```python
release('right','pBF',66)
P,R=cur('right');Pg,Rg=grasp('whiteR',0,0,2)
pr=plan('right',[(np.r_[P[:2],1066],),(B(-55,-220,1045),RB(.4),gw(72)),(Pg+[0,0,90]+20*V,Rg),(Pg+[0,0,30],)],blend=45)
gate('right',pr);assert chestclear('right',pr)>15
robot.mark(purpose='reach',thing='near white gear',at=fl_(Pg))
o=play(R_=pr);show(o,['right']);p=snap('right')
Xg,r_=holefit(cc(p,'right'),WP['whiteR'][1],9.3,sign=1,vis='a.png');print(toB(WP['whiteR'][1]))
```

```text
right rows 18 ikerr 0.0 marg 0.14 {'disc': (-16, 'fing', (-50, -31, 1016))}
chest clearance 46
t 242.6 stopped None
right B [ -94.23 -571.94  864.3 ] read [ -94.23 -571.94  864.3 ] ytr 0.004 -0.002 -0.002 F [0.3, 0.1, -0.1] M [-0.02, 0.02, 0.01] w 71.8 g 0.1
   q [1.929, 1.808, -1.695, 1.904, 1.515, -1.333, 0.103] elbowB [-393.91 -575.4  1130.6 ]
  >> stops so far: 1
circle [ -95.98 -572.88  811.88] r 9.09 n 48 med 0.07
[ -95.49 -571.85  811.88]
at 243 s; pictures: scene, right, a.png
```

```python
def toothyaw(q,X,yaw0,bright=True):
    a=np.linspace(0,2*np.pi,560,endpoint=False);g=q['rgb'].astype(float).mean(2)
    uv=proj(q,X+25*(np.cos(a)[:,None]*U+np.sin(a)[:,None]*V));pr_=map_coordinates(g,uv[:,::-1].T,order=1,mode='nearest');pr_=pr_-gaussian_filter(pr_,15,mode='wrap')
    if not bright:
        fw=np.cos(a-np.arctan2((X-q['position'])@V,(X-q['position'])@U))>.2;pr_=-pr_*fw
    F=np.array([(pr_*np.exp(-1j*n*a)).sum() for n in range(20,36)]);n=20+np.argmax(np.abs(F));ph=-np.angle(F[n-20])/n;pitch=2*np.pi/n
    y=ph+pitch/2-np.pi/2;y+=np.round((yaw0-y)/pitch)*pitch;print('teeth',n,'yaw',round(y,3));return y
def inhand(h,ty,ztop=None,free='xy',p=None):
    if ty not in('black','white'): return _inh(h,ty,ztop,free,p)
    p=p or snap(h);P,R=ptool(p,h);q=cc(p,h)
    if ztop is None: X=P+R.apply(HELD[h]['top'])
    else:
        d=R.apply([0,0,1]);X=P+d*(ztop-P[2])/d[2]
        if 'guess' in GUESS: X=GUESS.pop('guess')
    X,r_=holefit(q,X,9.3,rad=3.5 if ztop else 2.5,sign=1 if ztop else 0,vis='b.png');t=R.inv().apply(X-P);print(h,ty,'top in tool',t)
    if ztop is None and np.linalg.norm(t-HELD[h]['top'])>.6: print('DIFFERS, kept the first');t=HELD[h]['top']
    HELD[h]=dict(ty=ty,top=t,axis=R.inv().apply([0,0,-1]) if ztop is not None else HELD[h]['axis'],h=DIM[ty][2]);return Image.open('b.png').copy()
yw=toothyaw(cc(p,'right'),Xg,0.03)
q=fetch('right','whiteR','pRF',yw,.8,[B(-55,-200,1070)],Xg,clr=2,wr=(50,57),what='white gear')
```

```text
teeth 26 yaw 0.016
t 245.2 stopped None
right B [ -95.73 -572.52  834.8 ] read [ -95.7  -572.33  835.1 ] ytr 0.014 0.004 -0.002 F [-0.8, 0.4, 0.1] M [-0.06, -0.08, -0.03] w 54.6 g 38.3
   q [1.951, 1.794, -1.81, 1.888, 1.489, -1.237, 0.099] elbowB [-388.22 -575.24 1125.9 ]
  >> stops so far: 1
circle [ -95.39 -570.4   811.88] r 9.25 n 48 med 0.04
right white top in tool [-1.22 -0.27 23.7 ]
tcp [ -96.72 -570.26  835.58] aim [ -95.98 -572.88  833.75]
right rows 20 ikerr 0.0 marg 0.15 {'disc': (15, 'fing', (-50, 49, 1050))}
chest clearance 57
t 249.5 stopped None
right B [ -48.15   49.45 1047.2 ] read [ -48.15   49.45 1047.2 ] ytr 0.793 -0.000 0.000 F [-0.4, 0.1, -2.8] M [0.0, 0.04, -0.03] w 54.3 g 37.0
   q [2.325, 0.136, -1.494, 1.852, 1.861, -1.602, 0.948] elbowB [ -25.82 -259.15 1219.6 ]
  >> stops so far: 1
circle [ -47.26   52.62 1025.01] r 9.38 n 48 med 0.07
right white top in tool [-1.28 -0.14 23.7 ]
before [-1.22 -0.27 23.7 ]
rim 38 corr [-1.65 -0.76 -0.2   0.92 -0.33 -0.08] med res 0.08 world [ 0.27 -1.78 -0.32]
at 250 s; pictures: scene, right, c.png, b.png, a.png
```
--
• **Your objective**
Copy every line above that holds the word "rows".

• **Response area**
right rows 18 ikerr 0.0 marg 0.14 {'disc': (-16, 'fing', (-50, -31, 1016))}
right rows 20 ikerr 0.0 marg 0.15 {'disc': (15, 'fing', (-50, 49, 1050))}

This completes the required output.